El trabajo digno y socialmente útil, no sólo es un derecho constitucional, es un factor decisivo para la realización personal y la calidad de vida de las familias.

 

Además de ser una fuente de ingreso, un empleo permite que mujeres y hombres aporten su talento, vivan su pasión y contribuyan al progreso del país.

 

Por eso es tan importante garantizar la igualdad laboral, así como la no discriminación en los centros de trabajo.

 

            Lamentablemente, hay que decirlo y hay que reconocerlo, todavía hay mexicanas y mexicanos que enfrentan barreras inaceptables para ejercer plenamente su derecho al empleo digno.

 

           Me refiero a personas con discapacidad, a adultos mayores o indígenas, que conforman un valioso capital humano, que no estamos aprovechando como país y, sobre todo, estamos limitando y frustrando la capacidad y oportunidad de realización de muchas y muchos mexicanos.

 

            Lo mismo ocurre con el enorme potencial de las mujeres. 

 

            Como vimos en el video, su tasa de participación económica es, en nuestro país, aproximadamente de un 43 por ciento; es decir, sólo cuatro de cada 10 mexicanas en edad de trabajar tienen actualmente un empleo.

 

            Esta proporción se encuentra por debajo de otros países, que son referentes, sin duda, de mayor avance y logro en esta asignatura: Chile, con un 56 por ciento; Colombia, con un 63 por ciento; o Estados Unidos, con un 68 por ciento.

 

            Más aún.
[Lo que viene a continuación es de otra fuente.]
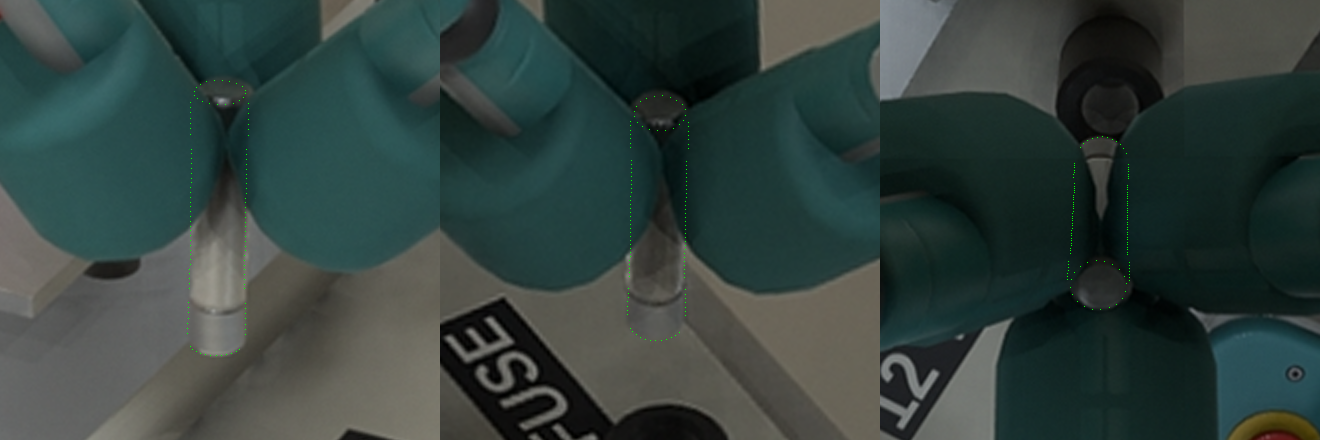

Aquellas que sí logran incorporarse al mercado laboral, enfrentan retos adicionales, como la discriminación salarial; es decir, ganan menos por el trabajo igual que realizan, por ejemplo con hombres; una desmedida carga de trabajo no remunerado e, incluso, acoso sexual.

 

            Para que México pueda crecer con mayor dinamismo y equidad, es necesario aprovechar la energía, el talento y el trabajo de todas y todos los mexicanos.

 

            En esa dirección, el Gobierno de la República ha sumado esfuerzos con Legisladores, autoridades locales, organizaciones de la sociedad civil y expertos, a fin de consolidar un andamiaje legal e institucional en favor de la igualdad.

 

            Gracias a esta labor corresponsable, hoy, contamos con diversas leyes, programas y políticas públicas en materia de no discriminación, igualad de oportunidades y de trato, así como de respeto a la diversidad.

 

            En este marco, se inscriben, y habré de citar sólo algunos ejemplos:

 

            La Reforma Laboral, en primer lugar. Con medidas específicas para promover el acceso de las mujeres y personas con discapacidad a un empleo.

 

            La Reforma Político-Electoral, que estableció la paridad de género en el registro de candidaturas a Legisladores Federales y Locales.

 

            La adopción de la perspectiva de género, como estrategia transversal del Plan Nacional de Desarrollo; el Programa Nacional para la Igualdad de Oportunidades y No Discriminación contra las Mujeres; el Programa Nacional para el Desarrollo y la Inclusión de las Personas con Discapacidad.

 

            Hoy damos un paso más con la nueva Norma Mexicana en Igualdad Laboral y No Discriminación, que promueve el respeto y la inclusión de los grupos vulnerables, al tiempo que facilita el acceso de más mujeres al mercado de trabajo.

 

            El objetivo de este novedoso instrumento es que los centros laborales del país hagan suyas las mejores prácticas internacionales en materia de igualdad y prevención de actos discriminatorios.

 

Por ejemplo, se busca que a igual trabajo corresponda igual salario para mujeres y hombres, protege los derechos de las madres, promueve la licencia de paternidad e incentiva la flexibilidad de horarios para facilitar la convivencia familiar.

 

            Este ordenamiento, además orienta y brinda certidumbre a los empleadores, ya que está en sintonía con el marco legal vigente y con los convenios internacionales, suscritos por nuestro país, en materia de igualdad y no discriminación.

 

            Esta Norma también incorpora los compromisos recientemente adquiridos por México ante Naciones Unidas al suscribir la Agenda 20-30 para el desarrollo sostenible.

 

            A partir de la adopción voluntaria de la Norma Mexicana en Igualdad Laboral y No Discriminación, los centros de trabajo podrán enriquecer la vida de sus colaboradores, creando entornos propicios para el respeto, la inclusión y la productividad.

 

            Por estas razones es que invito a empresas e instituciones públicas a que sean ejemplo de responsabilidad social, y adopten y pongan en práctica los elevados estándares laborales que promueve esta Norma.

 

            Estoy seguro de que en la medida en que más centros de trabajo se certifiquen y hagan suyo este modelo de igualdad, transitaremos hacia una sociedad más justa y más próspera.

 

            Señoras y señores:

 

            Nuestra generación debe hacer del respeto a la diversidad, de la inclusión económica y social, y de la igualdad de oportunidades y de trato, un deber ciudadano, un compromiso moral y una obligación ética.

 

            Debemos hacer de la pluralidad un factor de progreso; de la diversidad, una fuente de riqueza; y de la igualdad una oportunidad.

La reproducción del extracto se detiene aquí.